Auto Raaja is a 1982 Indian Tamil-language film, directed by K. Vijayan. The film stars Vijayakanth, Jaishankar and Gayathri. It is a remake of the 1980 Kannada film of the same name. The film was released on 27 March 1982.

== Soundtrack ==
The soundtrack was composed by Shankar–Ganesh while Ilaiyaraaja composed one song "Sangathil Padatha". The lyrics for all songs were written by Pulamaipithan. The songs "Malare Enna" and "Kannil Vannam" are based on "Naliva Gulabi" and "Nanna Aase", respectively, from the original Kannada version of Auto Raja.
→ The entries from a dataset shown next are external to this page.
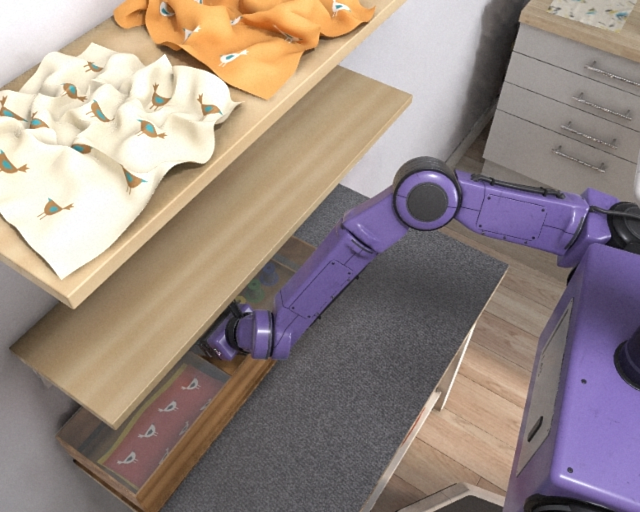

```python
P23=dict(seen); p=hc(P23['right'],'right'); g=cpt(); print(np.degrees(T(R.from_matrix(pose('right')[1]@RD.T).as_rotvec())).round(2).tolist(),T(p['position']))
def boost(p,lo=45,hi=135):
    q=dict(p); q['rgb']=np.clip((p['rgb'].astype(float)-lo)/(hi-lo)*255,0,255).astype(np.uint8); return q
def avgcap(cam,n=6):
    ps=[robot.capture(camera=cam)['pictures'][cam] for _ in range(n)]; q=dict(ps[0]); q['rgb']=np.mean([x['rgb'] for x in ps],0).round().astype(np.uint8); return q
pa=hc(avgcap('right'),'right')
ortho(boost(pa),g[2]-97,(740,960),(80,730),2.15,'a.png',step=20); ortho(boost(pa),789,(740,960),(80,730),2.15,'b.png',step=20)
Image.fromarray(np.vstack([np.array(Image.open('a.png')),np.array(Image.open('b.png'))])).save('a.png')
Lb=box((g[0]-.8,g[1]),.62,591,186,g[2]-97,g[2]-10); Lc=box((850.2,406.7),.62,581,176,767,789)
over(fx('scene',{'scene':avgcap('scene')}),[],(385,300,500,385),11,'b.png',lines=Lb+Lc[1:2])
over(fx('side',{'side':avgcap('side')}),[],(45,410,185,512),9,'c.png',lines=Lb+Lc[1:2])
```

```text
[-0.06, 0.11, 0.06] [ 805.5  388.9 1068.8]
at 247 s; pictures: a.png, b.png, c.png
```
| Song | Singer(s) | Composer |
| "Sangathil Padatha" | Ilaiyaraaja, S. Janaki | Ilaiyaraaja |
| "Malare Enna Kolam" | S. P. Balasubrahmanyam | Shankar–Ganesh |
| "Kanni Vannam" | S. P. Balasubrahmanyam, Vani Jairam |
| "Oru Vargappuratchi" | T. M. Soundararajan |
| "Kattilarai" | S. Janaki |
| "Oosikkulle" | Malaysia Vasudevan, chorus |

Ilaiyaraaja re-used the tune "Sangathil Padatha" in Malayalam, Telugu (including its Tamil dubbed version), and Hindi films. The song was re-used in the Malayalam film Olangal at the request of Balu Mahendra as "Thumbi Vaa", Mahendra's 1986 Telugu film Nireekshana as "Aakasham Eenatido" and in Kanne Kalaimaane, the dubbed version of Nireekshana, as "Neerveezhchi Thee Muttuthey". Mahendra loved the tune so much that he insisted having the tune again in his 1996 Hindi film Aur Ek Prem Kahani in the song "Monday To Uth Kar". It was also used in the 2009 Hindi film Paa as "Gumm Summ Gumm".

== Reception ==
Kalki wrote Thengai Srinivasan's acting overshadowed other actors in the film.